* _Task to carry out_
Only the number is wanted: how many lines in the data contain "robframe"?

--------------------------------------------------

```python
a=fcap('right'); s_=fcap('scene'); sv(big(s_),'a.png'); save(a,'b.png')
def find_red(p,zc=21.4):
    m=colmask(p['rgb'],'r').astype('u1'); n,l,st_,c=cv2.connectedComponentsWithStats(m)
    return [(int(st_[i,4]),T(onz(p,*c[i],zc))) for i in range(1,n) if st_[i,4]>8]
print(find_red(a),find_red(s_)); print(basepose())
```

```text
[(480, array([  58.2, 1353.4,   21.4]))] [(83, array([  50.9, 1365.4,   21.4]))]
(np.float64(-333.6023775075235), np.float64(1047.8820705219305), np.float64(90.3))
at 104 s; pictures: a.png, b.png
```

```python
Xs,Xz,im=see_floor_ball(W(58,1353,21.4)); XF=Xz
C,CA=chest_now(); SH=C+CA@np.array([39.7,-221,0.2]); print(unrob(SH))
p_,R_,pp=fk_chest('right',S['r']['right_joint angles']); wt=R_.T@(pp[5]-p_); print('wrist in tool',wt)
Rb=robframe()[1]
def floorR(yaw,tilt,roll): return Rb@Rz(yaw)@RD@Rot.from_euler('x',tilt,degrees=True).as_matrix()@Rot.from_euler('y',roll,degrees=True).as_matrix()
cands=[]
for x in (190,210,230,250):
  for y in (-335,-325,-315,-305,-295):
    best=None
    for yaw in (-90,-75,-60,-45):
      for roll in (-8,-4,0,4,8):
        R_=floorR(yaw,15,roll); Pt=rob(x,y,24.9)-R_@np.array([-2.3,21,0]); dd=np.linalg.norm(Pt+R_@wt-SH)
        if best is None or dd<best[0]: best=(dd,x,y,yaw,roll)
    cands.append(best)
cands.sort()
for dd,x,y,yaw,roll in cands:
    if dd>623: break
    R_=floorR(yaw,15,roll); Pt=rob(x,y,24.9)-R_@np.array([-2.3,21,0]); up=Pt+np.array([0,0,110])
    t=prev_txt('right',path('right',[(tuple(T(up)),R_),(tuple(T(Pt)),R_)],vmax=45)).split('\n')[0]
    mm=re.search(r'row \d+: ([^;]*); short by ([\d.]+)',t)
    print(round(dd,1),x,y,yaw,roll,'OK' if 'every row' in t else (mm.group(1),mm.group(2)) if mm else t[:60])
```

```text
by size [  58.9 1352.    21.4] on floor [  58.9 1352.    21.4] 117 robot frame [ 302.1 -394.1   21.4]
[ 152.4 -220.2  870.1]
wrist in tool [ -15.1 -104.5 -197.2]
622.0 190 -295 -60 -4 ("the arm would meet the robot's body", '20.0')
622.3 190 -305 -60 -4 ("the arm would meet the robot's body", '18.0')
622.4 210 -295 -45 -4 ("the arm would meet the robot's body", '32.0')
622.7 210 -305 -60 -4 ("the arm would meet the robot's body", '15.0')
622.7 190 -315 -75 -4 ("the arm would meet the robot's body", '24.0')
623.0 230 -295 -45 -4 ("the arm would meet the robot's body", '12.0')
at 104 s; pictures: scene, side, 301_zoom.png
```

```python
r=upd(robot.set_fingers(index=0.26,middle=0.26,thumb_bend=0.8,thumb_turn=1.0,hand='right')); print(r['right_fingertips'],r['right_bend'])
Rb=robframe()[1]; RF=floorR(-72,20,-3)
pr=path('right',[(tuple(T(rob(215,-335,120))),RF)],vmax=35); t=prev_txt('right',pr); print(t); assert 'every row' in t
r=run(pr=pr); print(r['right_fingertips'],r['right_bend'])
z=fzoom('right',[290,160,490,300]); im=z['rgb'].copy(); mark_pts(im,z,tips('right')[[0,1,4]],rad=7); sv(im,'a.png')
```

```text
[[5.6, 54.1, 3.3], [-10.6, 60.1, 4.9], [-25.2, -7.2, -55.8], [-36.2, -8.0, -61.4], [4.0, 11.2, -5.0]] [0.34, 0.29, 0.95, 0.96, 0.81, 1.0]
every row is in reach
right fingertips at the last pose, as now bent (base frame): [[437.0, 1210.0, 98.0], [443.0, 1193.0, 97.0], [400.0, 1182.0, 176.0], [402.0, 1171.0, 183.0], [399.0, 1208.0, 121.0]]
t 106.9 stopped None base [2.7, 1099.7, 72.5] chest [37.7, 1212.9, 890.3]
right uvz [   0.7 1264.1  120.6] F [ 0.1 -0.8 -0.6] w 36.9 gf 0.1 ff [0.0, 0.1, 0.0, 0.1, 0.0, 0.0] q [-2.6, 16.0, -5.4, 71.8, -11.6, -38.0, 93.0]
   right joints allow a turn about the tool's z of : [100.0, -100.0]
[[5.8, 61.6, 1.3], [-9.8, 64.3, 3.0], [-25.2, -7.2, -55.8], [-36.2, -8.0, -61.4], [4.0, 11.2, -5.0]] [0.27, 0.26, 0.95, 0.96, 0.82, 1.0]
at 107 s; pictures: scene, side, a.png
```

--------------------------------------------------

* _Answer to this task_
2